Выбрать главу

Глава II

Проблема и ее модусы

Б) Провидение, фортуна и добродетель

Можно назвать диалектическим парадоксом то, что христианская доктрина спасения, в конечном счете сделавшая возможным историческое мировоззрение, веками активно отрицала эту возможность. Греческие и римские умы не видели причин ожидать чего-то нового в человеческом будущем, поэтому возникали различные и взаимопроникающие учения о циклическом повторении или верховной власти случая (tyche или fortuna) – хотя мы должны остерегаться преувеличивать или преуменьшать их значение, – стремившиеся выразить это отсутствие ожидания, которое иногда вызывало ощущение пресыщенности жизнью или сеяло тревогу (angst)81. Однако эти кажущиеся пустыми схемы оставляли место для проницательного наблюдения за политическими и военными происшествиями, и интерес к деяниям людей не утрачивался, а скорее, наоборот, возрастал, – благодаря мысли, что когда-нибудь, в рамках обычного хода вещей или в космологических масштабах, эти деяния повторятся. С появлением монотеистических религий спасения время подверглось переосмыслению и трансформации – оно стало мерой событий, смысл которых крылся в вечности. Бог заключил завет с людьми, и этот завет должен был в свое время исполниться; Бог создал человека, человек пал, Бог начал вести его к искуплению, и этому процессу в какой-то момент времени надлежало завершиться. Все эти высказывания обозначали события, происходящие во времени; говоря о них, можно было использовать прошедшее или будущее, и все же значение каждого из них лежало за пределами истории в том смысле, что оно характеризовало перемену в отношениях между людьми и тем, что находилось вне времени. Время выстраивалось вокруг действий, которые совершал в нем вечный агент; из этих действий складывалась цепочка событий, смысл которой раскрывался во времени и наделял время смыслом. Впрочем, так как смысл этих действий располагался вне времени, получалось, что время обретало значение в той мере, в какой соотносилось с вечностью. Можно было даже сказать, что человек вступил во время, когда покинул Эдем, и что последовательность действий, составлявших священную историю, имела своей целью привести время к окончательному завершению и наполнить его смыслом в момент, когда оно будет преодолено и прекратит свое существование. Коротко говоря, история обретала смысл, подчиняясь эсхатологии.

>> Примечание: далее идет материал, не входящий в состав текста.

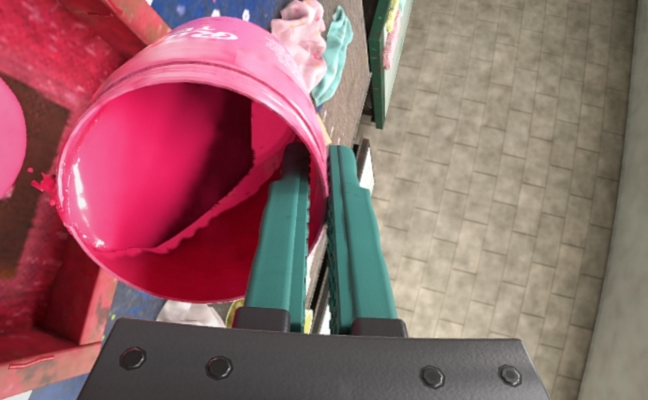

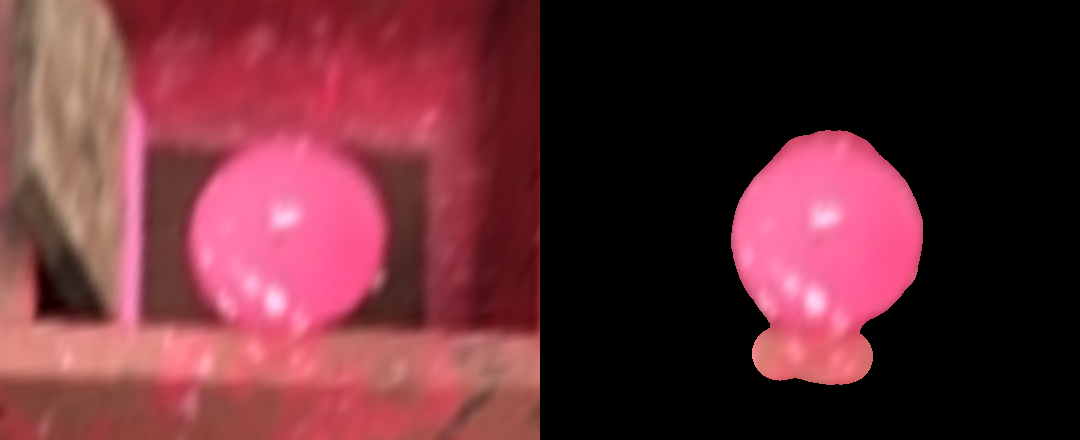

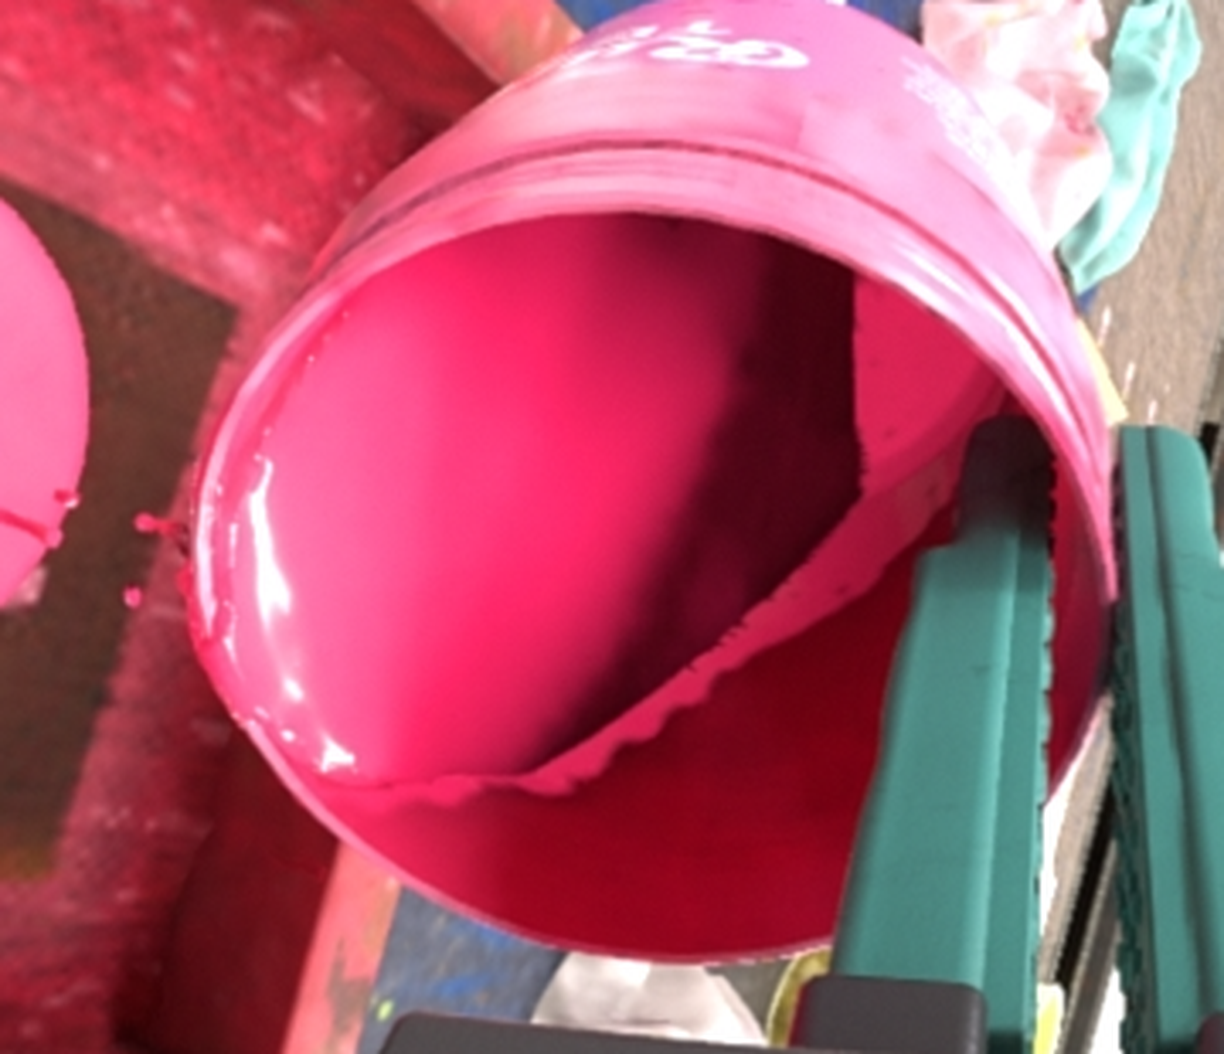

Как следствие, в святоотеческой традиции жизнь отдельного человека часто представала как существующая в двух обособленных временных измерениях. С одной стороны, речь шла об измерении, состоявшем из действий и событий, которые отдалили человека от Бога и теперь вели к их воссоединению. Большей частью они принадлежали прошлому и относились к датам, которые можно было теоретически, а часто и достаточно точно идентифицировать в летописи человеческой истории, но, разумеется, свершения других событий верующие ожидали в будущем, и их не только нельзя было уверенно датировать, но даже считалось предосудительным пытаться их предсказать. Это ставило вопрос об эсхатологическом настоящем, о религиозной жизни, которую следовало вести в ожидании окончательного искупления. Когда стало понятно, что настоящее может превысить продолжительность многих человеческих жизней и простираться на много поколений, этот промежуток неизбежно заполнился другими происходящими во времени событиями, доступными человеческому пониманию. Они составляли то, что в словаре патристики называлось saeculum82, а современный человек предпочитает называть историей: человеческим временем, организованным вокруг событий социального мира, которые греко-римскому сознанию представлялись преимущественно политическими и военными, а сознание поздней Античности, что не удивительно, мыслило их в виде взлета и падения империй. Теперь следует поставить вопрос: как две не зависящие друг от друга цепочки событий (то есть «священная» и «секулярная» истории) могли соотноситься между собой? Носителям гражданского сознания – а христианские умы поздней Античности были исполнены гражданского сознания, – активно вовлеченным в то, что происходило в городских, провинциальных и имперских обществах, события в этой области могли казаться так или иначе связанными с намерением Бога привести человечество к спасению. В самом деле, учитывая постоянное стремление разграничить аскетическое отречение от мира и дуалистическое отрицание мира, было рискованно оспаривать ту точку зрения, согласно которой Бог каким-то образом присутствовал в событиях земной истории, был причастен к ним и направлял их к спасительной цели. Saeculum включался в драму спасения; так не мог ли он тоже служить и путем спасения?

вернуться

81

См. прим. 1 на с. 38. О Фортуне как богине и объекте поклонения см.: Ferguson J. The Religions of the Roman Empire. Ithaca, 1970.

вернуться

82

При написании этой главы я опирался на книгу: Markus R. A. Saeculum: History and Society in the Theology of St. Augustine. Cambridge, 1970.